Nous détestons les cadres et les carcans. L’important, c’est d’essayer d’être cohérent avec soi-même : est-ce que la photo a du sens ? Est-ce que l’acquérir signifie quelque chose pour moi ? Nous aidons nos envies, nous les accompagnons. Au départ, il n’est pas question de collection, ce sont des achats successifs qui ont fini par former un ensemble. Il n’y a pas d’intention préalable, ni personnelle et encore moins professionnelle. Nous n’avons pas d’a priori. Ce qui me plaît dans l’idée de réunir des œuvres, c’est d’apprendre, d’aller chercher quelque chose. J’ai envie d’aller fouiller, comme dans le tiroir de Jim Shaw, d’entrer dans l’univers du photographe. Nous avons aimé être, en quelque sorte, des explorateurs de talent. Beaucoup d’œuvres viennent de salons auxquels nous avons participé : la FIAC, l'’Armory Show, Frieze. Mon grand bonheur était de fuir notre stand pour aller voir ce qui se passait chez le voisin. Je n’ai pas de savoir académique mais une curiosité issue peut être de mon ancien métier de journaliste. Notre collection s’est construite autour d’un opportunisme raisonné, de rencontres inattendues, de coups de cœur, d’émotions partagées. Ce qui est important, c’est de ressentir ce que la photographie donne à voir.
Comment s’est faite la sélection pour cette vente ?
Elle s’est faite naturellement, mais pendant des mois, des semaines et surtout des nuits ! Pour réunir cet ensemble, il a fallu retrouver les œuvres souvent très bien cachées dans une commode, un garde-meuble, notre maison à la campagne. Cela a été un bonheur de redécouvrir une pièce oubliée renvoyant à une anecdote, un événement ou un souvenir. Cette vente, je l’espère, sera l’occasion pour nous de repartir avec un œil neuf et de recommencer une autre aventure. Nous ne renions rien, nous défendons notre bon et notre mauvais goût. L’art est libre de parcours. On fait peau neuve et on recommence. Notre sélection est large, nous ne nous sommes pas fixés sur une période, ni sur un courant. Elle dégage, nous l’espérons en toute modestie, un esprit.
Quels sont vos coups de cœur dans cette vente ?
Ils sont nombreux… Nous aimons le côté « fétiche » de Pierre Molinier, sa proximité avec Hans Bellmer qui, par ailleurs, nous passionne. Matthias Ehrrmann est un artiste encore peu connu du public. Le cofondateur du collectif General Idea, AA Bronson, le considère pourtant comme un des plus grands photographes contemporains. Une des pièces phare de la vente est sans doute le somptueux portrait Zamile, Kwa Thema de l’artiste sud-africaine Zanele Muholi.

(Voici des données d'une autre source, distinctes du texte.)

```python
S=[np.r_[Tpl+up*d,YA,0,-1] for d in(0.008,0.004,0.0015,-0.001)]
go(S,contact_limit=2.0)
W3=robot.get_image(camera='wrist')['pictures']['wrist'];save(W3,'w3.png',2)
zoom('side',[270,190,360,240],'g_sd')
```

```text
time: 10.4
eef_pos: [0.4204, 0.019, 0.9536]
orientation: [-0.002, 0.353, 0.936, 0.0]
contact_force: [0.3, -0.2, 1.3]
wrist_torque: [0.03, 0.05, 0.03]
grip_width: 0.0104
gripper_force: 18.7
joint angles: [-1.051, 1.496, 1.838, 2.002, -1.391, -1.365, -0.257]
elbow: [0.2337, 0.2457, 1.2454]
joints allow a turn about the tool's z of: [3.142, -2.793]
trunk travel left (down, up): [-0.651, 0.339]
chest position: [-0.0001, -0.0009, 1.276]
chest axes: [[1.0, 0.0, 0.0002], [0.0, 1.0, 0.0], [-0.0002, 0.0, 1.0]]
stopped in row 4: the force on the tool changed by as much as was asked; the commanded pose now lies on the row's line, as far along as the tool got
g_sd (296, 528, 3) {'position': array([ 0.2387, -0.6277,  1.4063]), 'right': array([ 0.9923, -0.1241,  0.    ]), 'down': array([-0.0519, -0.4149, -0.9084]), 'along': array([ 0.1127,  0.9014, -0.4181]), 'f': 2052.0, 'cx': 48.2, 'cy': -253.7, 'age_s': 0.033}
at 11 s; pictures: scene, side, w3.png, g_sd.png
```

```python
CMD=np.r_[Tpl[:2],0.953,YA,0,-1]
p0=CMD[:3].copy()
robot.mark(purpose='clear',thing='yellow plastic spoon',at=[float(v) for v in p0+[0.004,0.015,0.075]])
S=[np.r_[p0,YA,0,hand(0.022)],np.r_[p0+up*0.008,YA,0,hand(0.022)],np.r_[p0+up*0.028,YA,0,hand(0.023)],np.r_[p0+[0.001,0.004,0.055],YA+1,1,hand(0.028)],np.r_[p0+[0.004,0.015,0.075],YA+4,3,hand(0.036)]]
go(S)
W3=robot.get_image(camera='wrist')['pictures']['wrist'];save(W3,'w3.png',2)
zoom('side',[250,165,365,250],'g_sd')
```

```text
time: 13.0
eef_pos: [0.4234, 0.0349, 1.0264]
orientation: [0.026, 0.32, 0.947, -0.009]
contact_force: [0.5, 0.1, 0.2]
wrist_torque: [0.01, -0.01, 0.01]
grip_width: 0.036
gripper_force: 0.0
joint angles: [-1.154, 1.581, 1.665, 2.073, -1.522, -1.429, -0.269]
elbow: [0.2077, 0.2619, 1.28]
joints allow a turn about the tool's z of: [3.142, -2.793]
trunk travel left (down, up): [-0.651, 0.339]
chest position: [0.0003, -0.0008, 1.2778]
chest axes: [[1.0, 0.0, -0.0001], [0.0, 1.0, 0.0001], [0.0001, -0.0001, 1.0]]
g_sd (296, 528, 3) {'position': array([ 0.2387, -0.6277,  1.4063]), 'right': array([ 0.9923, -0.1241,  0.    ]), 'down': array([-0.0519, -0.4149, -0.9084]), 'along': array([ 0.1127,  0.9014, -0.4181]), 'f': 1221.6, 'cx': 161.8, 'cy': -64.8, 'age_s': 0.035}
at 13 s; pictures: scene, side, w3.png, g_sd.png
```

La Maison européenne de la photographie (MEP), à Paris, lui consacre une grande rétrospective en ce moment. Paolo Titolo Castro a une histoire incroyable : il est Italien d’origine, résident à La Havane, mari de la nièce de Fidel Castro, très investi dans la défense des LGBTQA+. Il a réussi par son travail artistique à mobiliser des dirigeants cubains pour qui cette cause était loin d’être prioritaire… Enfin, nous avons eu des coups de foudre pour les Américains Nan Goldin, Robert Mapplethorpe, Ed Rusha ou John Baldessari. Nous adorons le travail raffiné, le militantisme silencieux et violent de l’autrichienne Maria Hahnenkamp ou l’équilibre fragile de l’israélien Adi Nes. Tous les achats naissent d’une émotion.
Peut-on suivre un fil rouge dans votre sélection ?
Oui, sans, je l’espère, qu’il soit trop épais. Je crois que dans notre collection les œuvres se parlent, elles ne s’opposent pas. Elles se rencontrent, elles se complètent. Malheureusement, elles dormaient un peu, c’était dommage. La seule façon de les faire vivre à nouveau, c’était d’organiser une vente. Montrer notre petit tour de piste, c’est un vrai plaisir. Vendre, c’est aussi autoriser l’œuvre à partir, à entrer dans une autre histoire et à résonner de manière différente avec les autres pièces qu’elle va rejoindre, dans une autre collection.
« Photographie, collection Praz-Delavallade », 15 février 2023, Piasa, 118, rue du Faubourg Saint Honoré, 75008 Paris.